Through the blur of the days that followed she heard that Gerry had taken Paul on a pub crawl, ever looking for the perfectly poured pint and having to try four establishments before they found it. She heard that her father had taken him to Croke Park and explained the finer points of hurling to him; that her brother, who was a soccer fan, had taken him to Dalymount Park and shown him two hours of videos of the glorious summer of the World Cup. He had eaten most of his meals at her mother’s kitchen table. She had been trying to give him decent food since they didn’t have much over in England; it hadn’t righted itself properly since the war rationing.
She remembered him sitting by the bed holding her hand saying that he only wished she was better so that she could come out and enjoy this fantastic city with him. ‘Shouldn’t you have gone home?’ she asked groggily.
‘I got compassionate leave,’ he said and kissed her hot, fevered forehead.
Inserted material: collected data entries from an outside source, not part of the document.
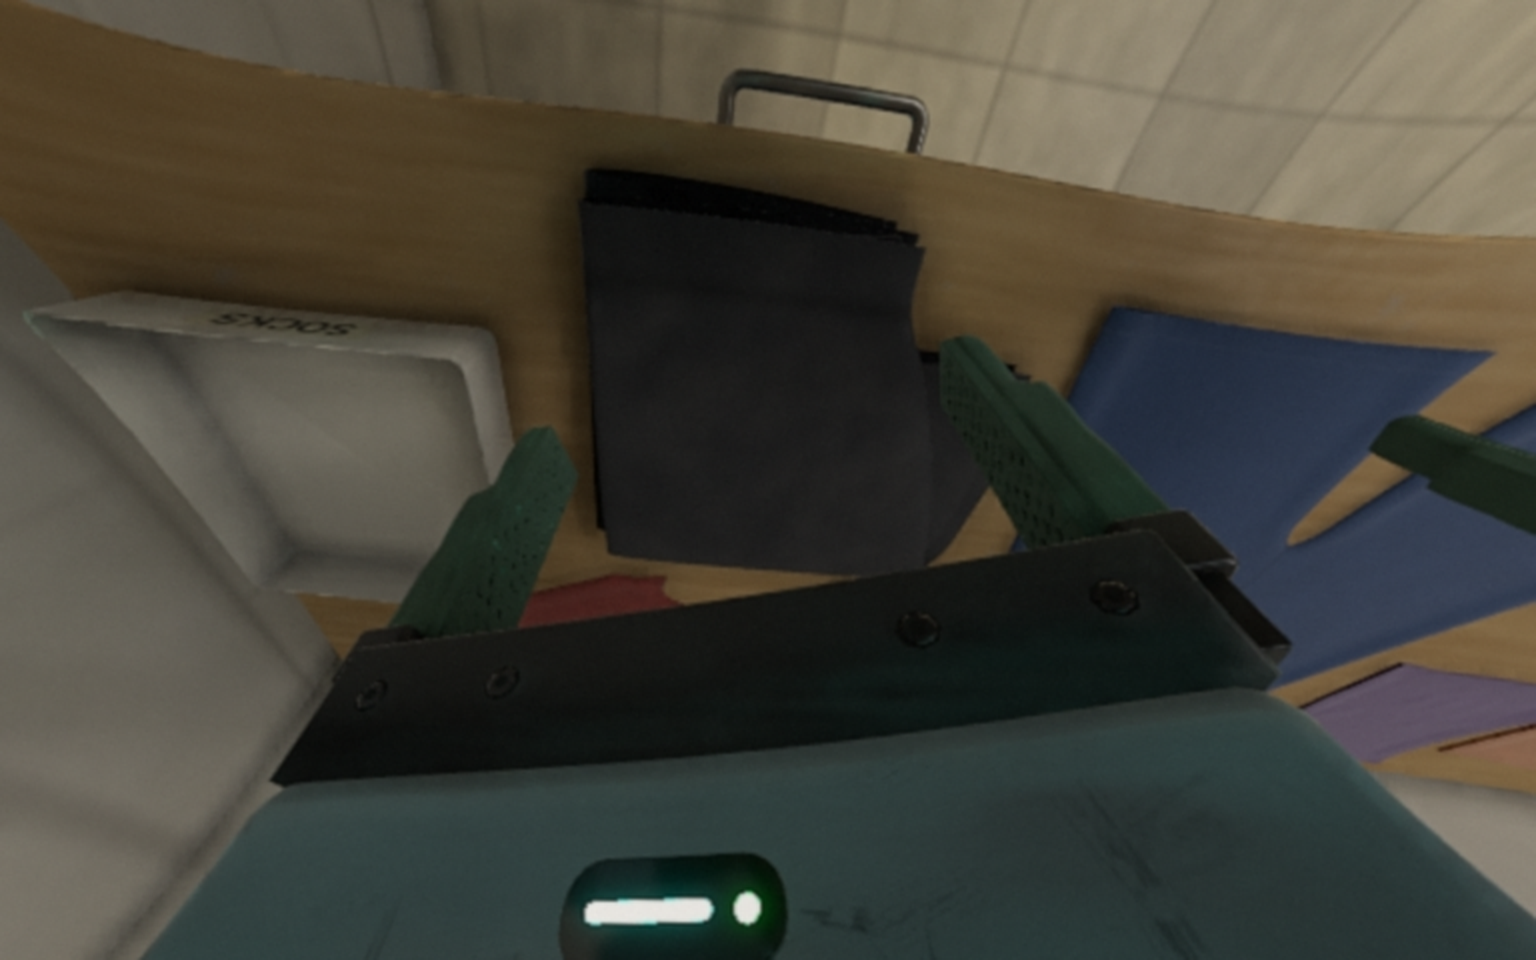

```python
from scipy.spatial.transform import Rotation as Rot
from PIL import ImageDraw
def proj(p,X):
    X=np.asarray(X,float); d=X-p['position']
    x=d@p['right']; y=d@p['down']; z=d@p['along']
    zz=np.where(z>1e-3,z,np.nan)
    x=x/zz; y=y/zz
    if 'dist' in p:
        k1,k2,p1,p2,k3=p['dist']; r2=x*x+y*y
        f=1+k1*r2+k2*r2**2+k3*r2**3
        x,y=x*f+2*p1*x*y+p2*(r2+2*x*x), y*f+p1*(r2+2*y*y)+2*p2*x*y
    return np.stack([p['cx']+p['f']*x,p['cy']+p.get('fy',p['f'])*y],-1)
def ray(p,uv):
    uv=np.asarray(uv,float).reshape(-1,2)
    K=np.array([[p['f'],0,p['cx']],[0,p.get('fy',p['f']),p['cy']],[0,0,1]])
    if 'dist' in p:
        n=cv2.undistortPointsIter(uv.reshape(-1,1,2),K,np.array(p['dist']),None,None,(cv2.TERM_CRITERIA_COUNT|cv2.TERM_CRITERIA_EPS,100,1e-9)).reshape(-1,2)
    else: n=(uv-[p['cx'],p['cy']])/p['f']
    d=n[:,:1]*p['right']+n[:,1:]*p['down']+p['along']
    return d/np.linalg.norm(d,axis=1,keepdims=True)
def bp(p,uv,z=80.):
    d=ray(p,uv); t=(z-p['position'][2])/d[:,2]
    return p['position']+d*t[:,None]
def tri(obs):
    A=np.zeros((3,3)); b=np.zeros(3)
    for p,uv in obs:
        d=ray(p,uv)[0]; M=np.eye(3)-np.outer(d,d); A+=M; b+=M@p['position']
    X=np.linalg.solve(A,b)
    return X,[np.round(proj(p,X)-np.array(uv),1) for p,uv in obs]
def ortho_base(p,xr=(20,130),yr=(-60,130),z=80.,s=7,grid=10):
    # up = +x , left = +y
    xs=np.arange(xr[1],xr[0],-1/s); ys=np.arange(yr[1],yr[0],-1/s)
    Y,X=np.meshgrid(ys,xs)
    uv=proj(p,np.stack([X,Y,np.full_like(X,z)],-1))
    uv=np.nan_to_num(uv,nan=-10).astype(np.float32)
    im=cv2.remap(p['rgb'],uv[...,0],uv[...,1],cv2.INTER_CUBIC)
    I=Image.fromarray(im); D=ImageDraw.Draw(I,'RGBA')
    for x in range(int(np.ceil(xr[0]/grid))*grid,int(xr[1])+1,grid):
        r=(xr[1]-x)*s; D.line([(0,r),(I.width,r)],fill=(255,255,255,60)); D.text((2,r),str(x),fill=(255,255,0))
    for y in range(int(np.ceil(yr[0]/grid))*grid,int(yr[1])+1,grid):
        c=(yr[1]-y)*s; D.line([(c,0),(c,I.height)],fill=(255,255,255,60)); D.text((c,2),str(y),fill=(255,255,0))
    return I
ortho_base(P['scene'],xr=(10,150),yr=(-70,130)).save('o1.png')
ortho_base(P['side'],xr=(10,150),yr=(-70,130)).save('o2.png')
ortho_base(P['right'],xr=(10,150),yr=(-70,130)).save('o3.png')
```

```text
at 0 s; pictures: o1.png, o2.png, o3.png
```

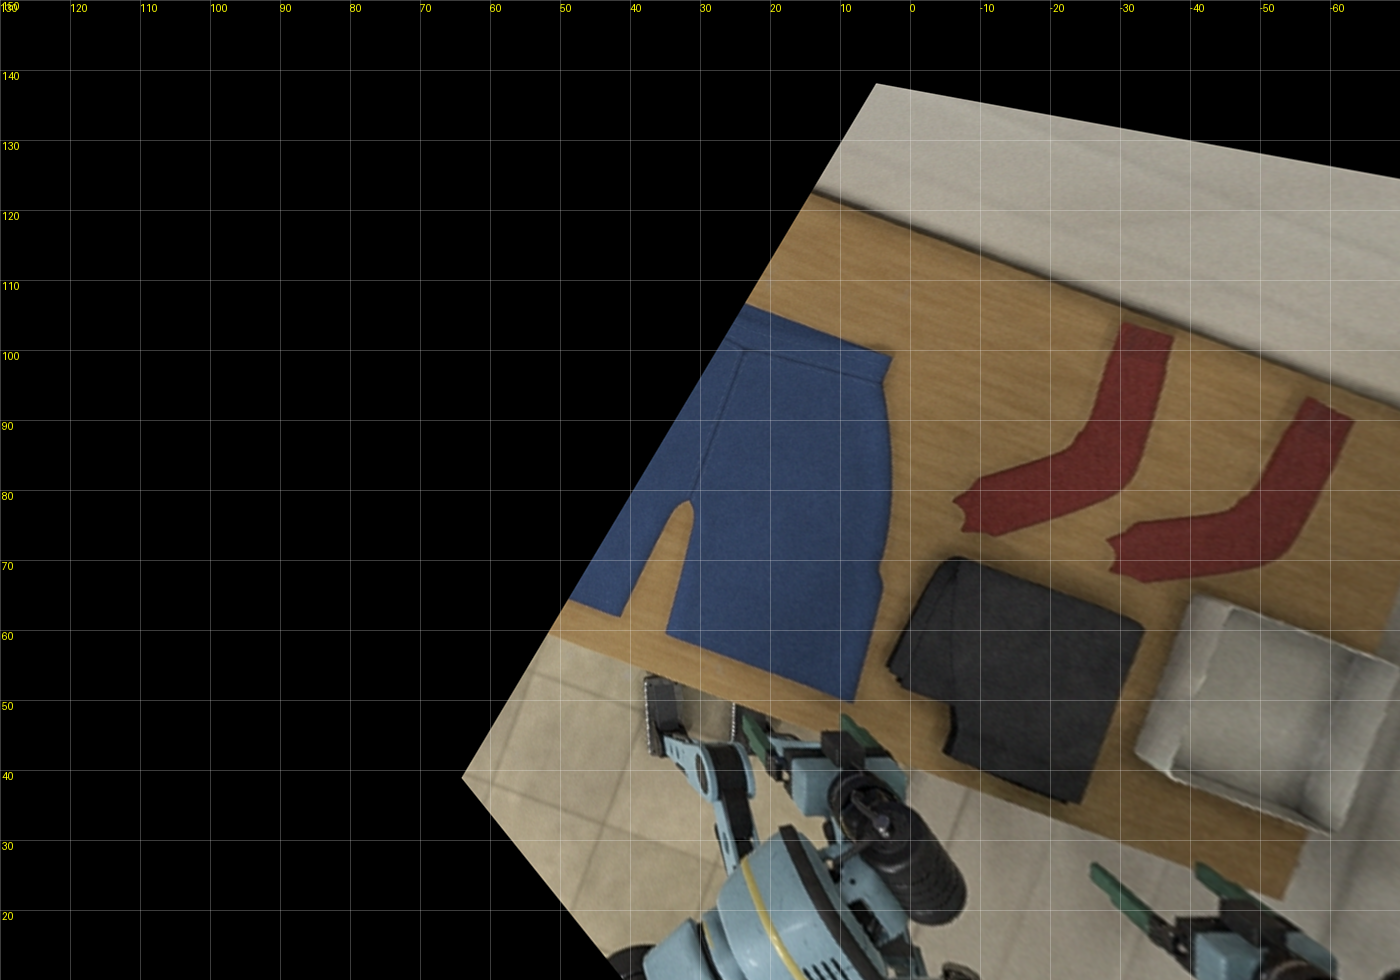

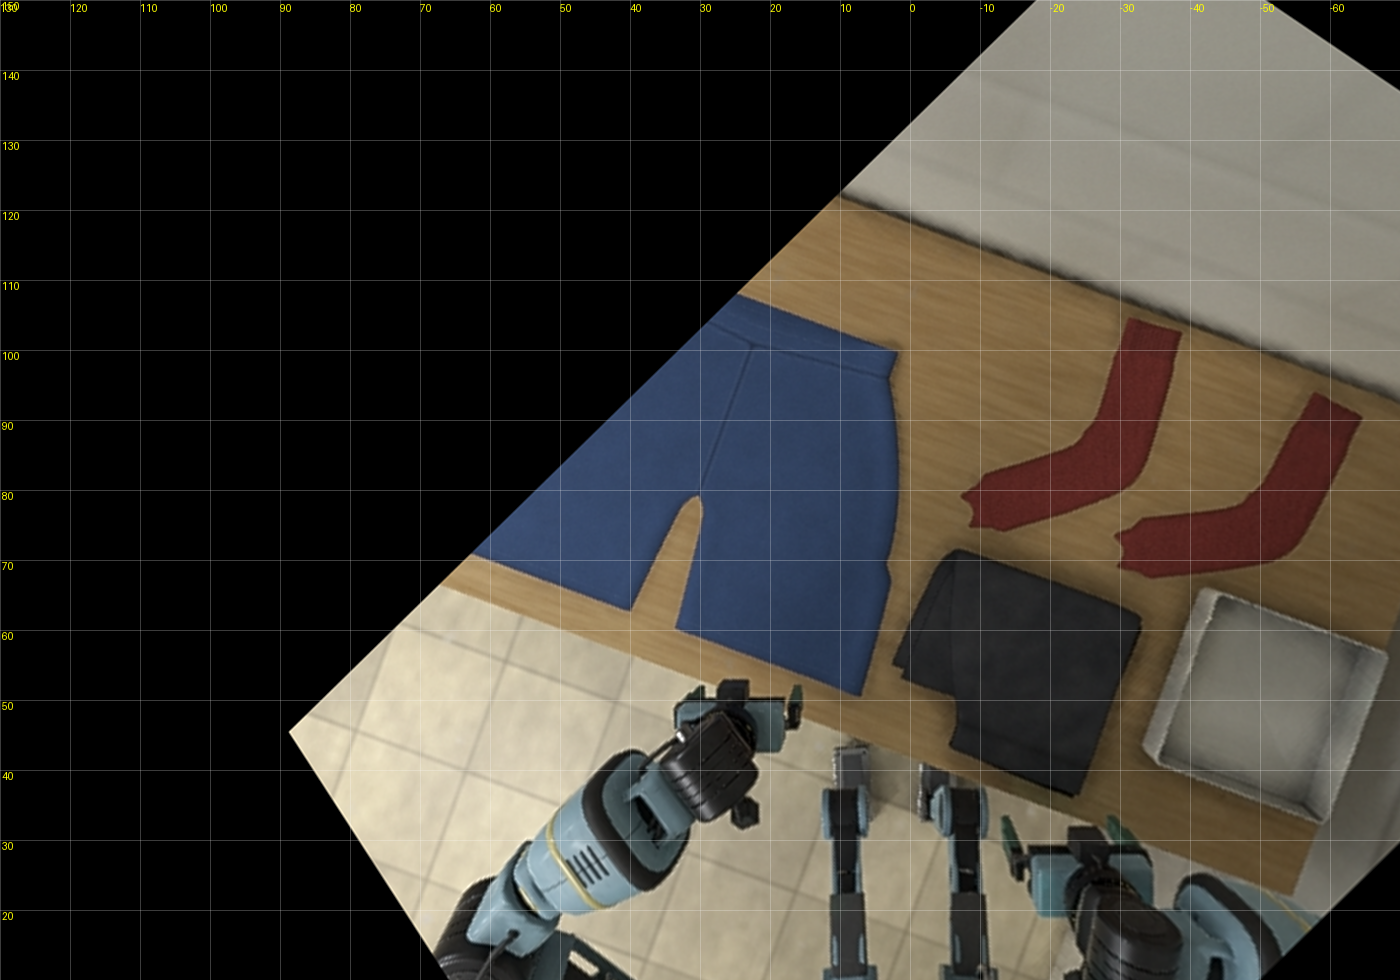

As she got better, the picture of his holiday seemed to become alarmingly clear. Kate’s twelve-year-old niece had taken him on a tour of the places where The Commitments had been filmed, and out to south Dublin, not to see the fishing harbours and eat in the smart restaurants but to take his camera and photograph where Bono lived, and Chris de Burgh and Def Leppard.
Paul said his sister would die when she knew he had seen the places, she would probably be over on the next plane. He had been to markets, to sales of work, he had been taken to the big cemetery to put flowers on the grave of Kate’s grandmother whose anniversary it was; he had been encouraged to go out on his own and explore and told always to ask people’s advice, saying that he was a stranger. Soon he stopped doing this because people gave him so much advice it wore him out, and also because he didn’t feel like a stranger anymore.
The day Kate came out of hospital they had a big family get-together, the kind she had dreaded Paul having to witness.
But now he was part of it all.
‘How did you get so much compassionate leave?’ she had asked, hoping to ease him out of Dublin before he saw them at their worst.
‘My fiancée broke her leg before we could even tell the family our plans,’ he said simply. ‘What’s more compassionate than that?’
By the time she got to her mother’s home, they had planned the wedding. Without her. They had talked of the numbers, the food, the time of year, the priest who would be nice and ordinary and not frighten the wits out of what used to be called Our Separated Brethren. They were on to the honeymoon before Kate got a word in.
‘Are you all going to come with us?’ she asked.
Gerry, her brother-in-law, wondered where they were going.
It would all depend.
‘I want the honeymoon in Dublin,’ Paul said. Paul! In front of this mob he was giving a dissenting opinion. There was a chorus of other counties. It was like a geography lesson. Every sister and brother and spouse had a view. The compassionate leave would soon be over. Kate’s leg would be better. The roadworks would be completed. And it would be easier to have the wedding the way her mother wanted it. That’s what her sisters had done. And they had been fine weddings. And the tourist-as-husband had chosen the honeymoon.
Kate sighed. Her mother said that Kate was tired. Her father said that Kate needed another drink. Only Paul knew she sighed because it had all turned out so well.